Tired, and like something weighed heavily on his shoulders, slumping them forward until his back made a half-moon curve.

Even as Rian watched, Chris drooped over to rest his elbows on his knees, his hands falling to dangle limply between them, the wire brush just barely held on in his fingertips.

Rian worried his teeth against the inside of his lower lip. Should he say something? Not now, not when the classroom was so quiet and the other boys would notice him singling out Chris; he’d just make the boy clam up out of embarrassment. But if he could catch him after class, maybe have a heart to heart conversation, tease out whatever was bothering him...

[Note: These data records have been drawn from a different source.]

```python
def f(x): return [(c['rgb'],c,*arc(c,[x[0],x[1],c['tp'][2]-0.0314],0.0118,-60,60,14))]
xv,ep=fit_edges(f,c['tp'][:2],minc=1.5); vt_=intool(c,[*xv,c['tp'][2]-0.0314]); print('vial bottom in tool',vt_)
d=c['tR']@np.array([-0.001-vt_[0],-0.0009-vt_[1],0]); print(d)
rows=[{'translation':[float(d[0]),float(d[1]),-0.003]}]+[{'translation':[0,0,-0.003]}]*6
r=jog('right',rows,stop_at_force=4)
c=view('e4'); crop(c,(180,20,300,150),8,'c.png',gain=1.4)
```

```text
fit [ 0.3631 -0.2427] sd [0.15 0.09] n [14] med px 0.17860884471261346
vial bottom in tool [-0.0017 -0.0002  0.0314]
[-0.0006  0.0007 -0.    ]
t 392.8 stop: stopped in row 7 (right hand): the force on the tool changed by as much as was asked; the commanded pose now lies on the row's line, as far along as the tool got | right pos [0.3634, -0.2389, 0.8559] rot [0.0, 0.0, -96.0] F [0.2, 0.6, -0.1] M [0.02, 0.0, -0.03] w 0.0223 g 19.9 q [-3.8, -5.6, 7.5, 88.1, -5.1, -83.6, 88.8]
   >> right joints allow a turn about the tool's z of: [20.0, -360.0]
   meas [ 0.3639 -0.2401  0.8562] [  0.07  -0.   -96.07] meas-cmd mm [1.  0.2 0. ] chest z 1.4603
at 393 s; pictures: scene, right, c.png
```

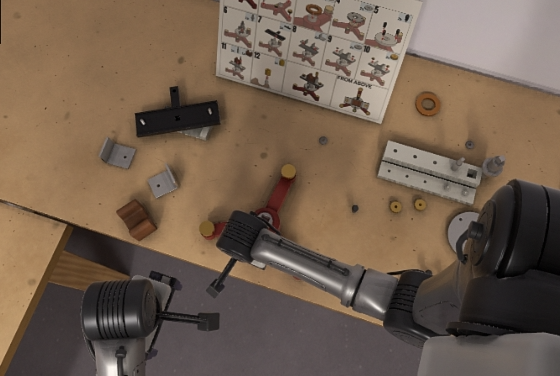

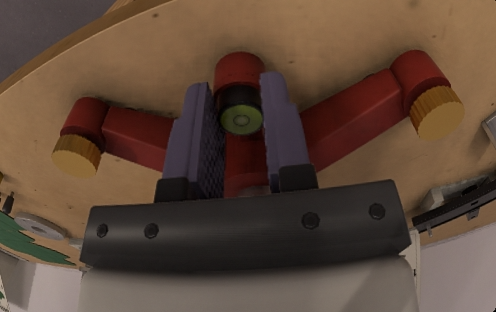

As if he had any talent for that.

Maybe he should ask their newly-minted guidance counselor for some advice. That might be why Walden was being so hard on Rian and Damon about Chris; his pride was still stinging after Summer Hemlock—Summer Iseya, the change was still so new—had apparently circumvented his authority and the school’s rules to get the parents involved in a bullying situation during last year’s spring semester, and then managed to finagle his way from a role as his then-fiancé’s in-class assistant to a position as guidance counselor.